Sábado 21 de junio del 2025. Undécima Semana del Tiempo Ordinario – Año Impar
Primera lectura de la segunda carta del apóstol san Pablo a los Corintios 12, 1-10
Salmo de hoy 33, 8-9. 10-11. 12-13 R/. Gustad y ved qué bueno es el Señor
Mateo 6, 24-34: ¿Por qué se preocupan tanto por la ropa? Miren cómo crecen las flores del campo
Confianza plena en la providencia
El mensaje de vivir con humildad y confianza, abandonándonos a la gracia de Dios, encuentra eco en las palabras de Jesús en el Evangelio: “No os agobiéis por la vida”. El Señor nos invita a soltar el control, a dejar de vivir esclavizados por las preocupaciones del tener, del comer, del vestir… En definitiva, de vivir ansiosos por el mañana. Él nos recuerda que valemos más que los lirios del campo o que los pájaros del cielo, y que nuestro Padre sabe de qué tenemos necesidad. Pero hay una condición: “Buscad primero el Reino de Dios y su justicia, y lo demás se os dará por añadidura.”

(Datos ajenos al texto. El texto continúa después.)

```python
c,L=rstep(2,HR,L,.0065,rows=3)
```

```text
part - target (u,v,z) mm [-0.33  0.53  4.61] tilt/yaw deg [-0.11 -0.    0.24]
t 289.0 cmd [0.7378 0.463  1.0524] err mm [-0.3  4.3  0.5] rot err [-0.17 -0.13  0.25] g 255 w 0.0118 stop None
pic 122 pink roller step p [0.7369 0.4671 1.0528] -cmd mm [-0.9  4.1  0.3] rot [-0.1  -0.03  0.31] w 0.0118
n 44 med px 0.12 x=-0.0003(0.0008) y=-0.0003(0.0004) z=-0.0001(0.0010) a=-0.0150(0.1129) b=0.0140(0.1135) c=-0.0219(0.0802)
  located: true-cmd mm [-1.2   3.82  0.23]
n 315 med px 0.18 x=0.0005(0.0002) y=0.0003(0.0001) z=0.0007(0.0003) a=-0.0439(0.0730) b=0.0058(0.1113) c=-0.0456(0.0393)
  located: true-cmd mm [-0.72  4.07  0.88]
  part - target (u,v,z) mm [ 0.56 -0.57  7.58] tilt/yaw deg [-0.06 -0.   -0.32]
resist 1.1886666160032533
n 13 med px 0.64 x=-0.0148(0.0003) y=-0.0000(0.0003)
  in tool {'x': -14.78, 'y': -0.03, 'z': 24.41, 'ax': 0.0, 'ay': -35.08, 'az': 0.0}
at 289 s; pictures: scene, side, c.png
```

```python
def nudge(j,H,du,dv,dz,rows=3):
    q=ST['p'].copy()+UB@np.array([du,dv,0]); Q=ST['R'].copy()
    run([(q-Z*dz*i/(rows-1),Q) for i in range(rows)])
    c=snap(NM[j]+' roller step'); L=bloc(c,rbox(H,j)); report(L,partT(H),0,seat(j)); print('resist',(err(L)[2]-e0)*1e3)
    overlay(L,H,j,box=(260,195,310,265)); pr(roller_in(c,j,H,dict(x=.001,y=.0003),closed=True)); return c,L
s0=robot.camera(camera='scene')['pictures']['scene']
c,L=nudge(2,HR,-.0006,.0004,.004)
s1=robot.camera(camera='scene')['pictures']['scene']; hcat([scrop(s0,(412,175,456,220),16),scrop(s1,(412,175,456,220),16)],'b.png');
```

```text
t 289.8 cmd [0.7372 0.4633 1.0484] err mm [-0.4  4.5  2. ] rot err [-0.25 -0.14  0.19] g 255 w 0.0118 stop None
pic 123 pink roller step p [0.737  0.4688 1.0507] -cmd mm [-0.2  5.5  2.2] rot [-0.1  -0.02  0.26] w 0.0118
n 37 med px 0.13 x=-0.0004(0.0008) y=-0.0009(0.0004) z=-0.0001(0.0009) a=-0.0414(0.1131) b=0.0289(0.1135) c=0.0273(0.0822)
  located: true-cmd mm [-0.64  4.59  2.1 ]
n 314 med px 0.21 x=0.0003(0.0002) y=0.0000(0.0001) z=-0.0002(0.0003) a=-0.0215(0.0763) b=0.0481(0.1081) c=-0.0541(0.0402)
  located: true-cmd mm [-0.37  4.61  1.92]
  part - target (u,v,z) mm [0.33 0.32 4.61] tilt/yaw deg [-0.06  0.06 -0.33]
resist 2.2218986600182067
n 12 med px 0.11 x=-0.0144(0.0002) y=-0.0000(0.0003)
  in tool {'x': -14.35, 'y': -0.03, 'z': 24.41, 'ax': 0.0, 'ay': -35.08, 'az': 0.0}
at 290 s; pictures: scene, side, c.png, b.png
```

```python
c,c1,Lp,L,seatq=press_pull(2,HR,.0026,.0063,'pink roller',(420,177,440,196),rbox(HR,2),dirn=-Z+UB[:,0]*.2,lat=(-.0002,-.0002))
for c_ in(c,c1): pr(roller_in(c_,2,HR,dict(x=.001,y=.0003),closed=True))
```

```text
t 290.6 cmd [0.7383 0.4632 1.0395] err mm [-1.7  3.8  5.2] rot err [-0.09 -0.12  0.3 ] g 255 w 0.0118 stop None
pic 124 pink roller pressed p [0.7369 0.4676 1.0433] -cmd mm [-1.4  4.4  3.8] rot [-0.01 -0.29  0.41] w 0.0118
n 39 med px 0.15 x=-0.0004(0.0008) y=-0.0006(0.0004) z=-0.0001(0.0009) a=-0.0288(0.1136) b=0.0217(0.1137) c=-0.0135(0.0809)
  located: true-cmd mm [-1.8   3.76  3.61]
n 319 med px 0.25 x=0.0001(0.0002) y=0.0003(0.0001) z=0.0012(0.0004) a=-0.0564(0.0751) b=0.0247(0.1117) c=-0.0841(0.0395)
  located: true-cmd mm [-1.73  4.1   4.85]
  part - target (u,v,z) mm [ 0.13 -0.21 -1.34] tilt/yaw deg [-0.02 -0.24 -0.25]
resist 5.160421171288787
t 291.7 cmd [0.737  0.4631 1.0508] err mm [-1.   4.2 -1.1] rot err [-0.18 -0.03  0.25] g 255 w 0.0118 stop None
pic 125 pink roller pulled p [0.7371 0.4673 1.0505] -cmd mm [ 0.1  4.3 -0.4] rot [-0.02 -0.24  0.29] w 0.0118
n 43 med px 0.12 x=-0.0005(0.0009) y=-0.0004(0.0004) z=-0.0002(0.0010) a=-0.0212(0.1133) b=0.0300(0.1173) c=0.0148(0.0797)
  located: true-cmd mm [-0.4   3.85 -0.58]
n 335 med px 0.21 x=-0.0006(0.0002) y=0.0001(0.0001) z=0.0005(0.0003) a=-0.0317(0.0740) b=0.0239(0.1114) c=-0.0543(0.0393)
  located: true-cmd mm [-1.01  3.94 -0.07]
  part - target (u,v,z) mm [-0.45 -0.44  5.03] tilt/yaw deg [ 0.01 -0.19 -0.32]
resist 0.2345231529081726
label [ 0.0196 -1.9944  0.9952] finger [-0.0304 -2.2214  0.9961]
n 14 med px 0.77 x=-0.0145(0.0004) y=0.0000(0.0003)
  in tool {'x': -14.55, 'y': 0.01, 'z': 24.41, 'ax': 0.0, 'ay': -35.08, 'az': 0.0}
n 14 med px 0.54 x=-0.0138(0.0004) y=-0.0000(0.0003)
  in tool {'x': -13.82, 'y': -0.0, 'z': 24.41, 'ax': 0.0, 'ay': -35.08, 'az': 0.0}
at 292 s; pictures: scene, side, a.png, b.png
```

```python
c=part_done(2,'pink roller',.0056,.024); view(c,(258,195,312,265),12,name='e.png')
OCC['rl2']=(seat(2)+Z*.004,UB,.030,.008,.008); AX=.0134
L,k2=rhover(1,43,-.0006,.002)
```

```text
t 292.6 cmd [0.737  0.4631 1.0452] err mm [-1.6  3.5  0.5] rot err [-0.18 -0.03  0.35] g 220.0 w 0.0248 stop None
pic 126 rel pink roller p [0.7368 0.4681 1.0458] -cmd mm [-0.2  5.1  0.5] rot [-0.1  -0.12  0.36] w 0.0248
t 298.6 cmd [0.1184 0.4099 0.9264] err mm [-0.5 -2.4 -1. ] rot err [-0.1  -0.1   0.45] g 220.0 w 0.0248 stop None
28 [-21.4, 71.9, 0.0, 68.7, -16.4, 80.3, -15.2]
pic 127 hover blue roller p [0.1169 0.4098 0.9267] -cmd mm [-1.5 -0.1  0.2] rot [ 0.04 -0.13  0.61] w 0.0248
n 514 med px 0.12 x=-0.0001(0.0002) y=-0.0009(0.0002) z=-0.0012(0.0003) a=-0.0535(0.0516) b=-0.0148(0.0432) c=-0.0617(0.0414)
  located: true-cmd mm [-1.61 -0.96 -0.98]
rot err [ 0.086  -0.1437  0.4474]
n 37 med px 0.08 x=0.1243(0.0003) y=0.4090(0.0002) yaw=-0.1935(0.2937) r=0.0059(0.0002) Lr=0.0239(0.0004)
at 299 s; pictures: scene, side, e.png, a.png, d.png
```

Las lecturas de hoy nos enseñan dos grandes caminos espirituales: abrazar nuestra debilidad con humildad, como lo hizo san Pablo, y vivir con confianza plena en la providencia de Dios, como nos lo pide Jesús en el Evangelio. Estas dos actitudes se encuentran vivamente encarnadas en la vida de San Luis Gonzaga, cuya memoria también celebramos hoy.
San Luis, joven noble del siglo XVI, era heredero de una familia poderosa, con acceso a la corte, la riqueza y los honores; con solo 17 años, renunció a su título y a su herencia para abrazar la vida religiosa como jesuita, porque había descubierto que sólo Dios bastaba. Pero su entrega no fue solo radical, también fue humilde. Murió muy joven, con apenas 23 años, tras cuidar a enfermos durante una epidemia. Su vida demuestra que no importa la duración de los años, sino la intensidad del amor con que se viven.
Cuando unimos los mensajes de Pablo y Jesús, entendemos que la verdadera libertad no está en tenerlo todo resuelto, sino en poner nuestra confianza en Dios. Al igual que Pablo, podemos estar heridos, limitados o incluso agobiados, pero si nos abrimos a la gracia y buscamos primero el Reino, viviremos una fortaleza que no depende de nosotros mismos. Hoy San Luis nos recuerda que la debilidad no es obstáculo para la santidad, sino camino hacia ella.